Lying here now, my legs feel extra heavy beneath the added weight of the bedcover and it feels like I might not make it through the night. At least the bed is king size. That leaves plenty of space between us, but the idea of her lying just a few feet away makes the space feel smaller somehow.
And so much warmer.
I kick off my part of the bedcover, slight relief washing over me now that my feet aren’t covered anymore.
We came to bed almost thirty minutes ago—with minimal eye contact and even fewer words.
And the room has been quiet ever since. The kind of quiet that’s filled with shallow breathing and unspoken thoughts.
I haven’t moved an inch—haven’t even closed my eyes—and I’m now a lot more familiar with the patterns on the ceiling than I was before.
My body is hyper aware of the fact that, if I shift just slightly to the right, I’ll touch her.
The lights are off, but the moonlight filters through the curtains, faint and soft. I know I have to get some rest. Tomorrow I have an early morning skating session before my usual pre-game prep starts. It’s Game 5 against the Leafs…if we win, we’re going to the finals.
Harry has been very generous in giving me the time to sort things out with Hannah.
That’s not something anyone would do, especially this deep into the playoffs.
The least I can do is give it my all. Every rep, every hour, every mental check-in counts.
My team deserves this win, our coach and staff deserve it.
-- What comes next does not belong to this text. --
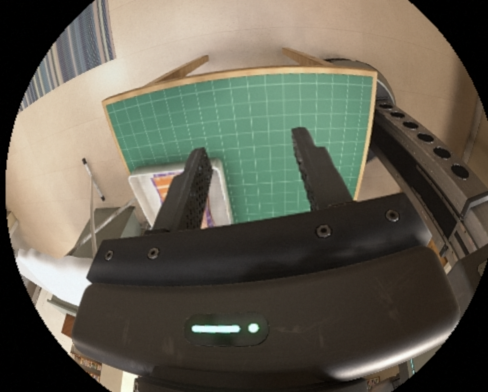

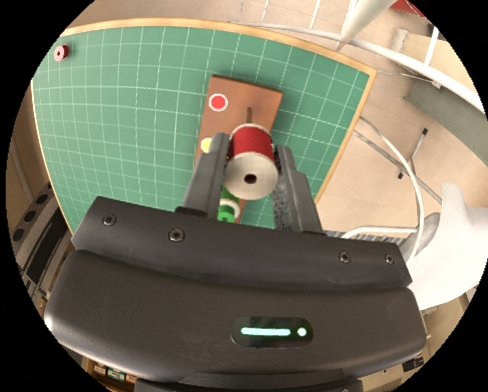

I can’t afford to lose focus right now.
But as much as I try to clear my mind, I’m hyper aware of her.
Hannah shifts uncomfortably next to me, her foot brushing against mine before she quickly pulls it back. I’m pretty certain neither of us is asleep and if we don’t do something about it, the night is going to get too long.
“Are you alright?” I ask, my voice low, almost hesitant, not daring to look at her. I’m not sure which Hannah I’ll find next to me if I turn towards her. The shy and demure girl I got to know in high school, or the fiery, independent woman from Vegas.
Honestly, I’m more scared I’ll find the version of Hannah who is riddled with uncertainty, wanting to leave again.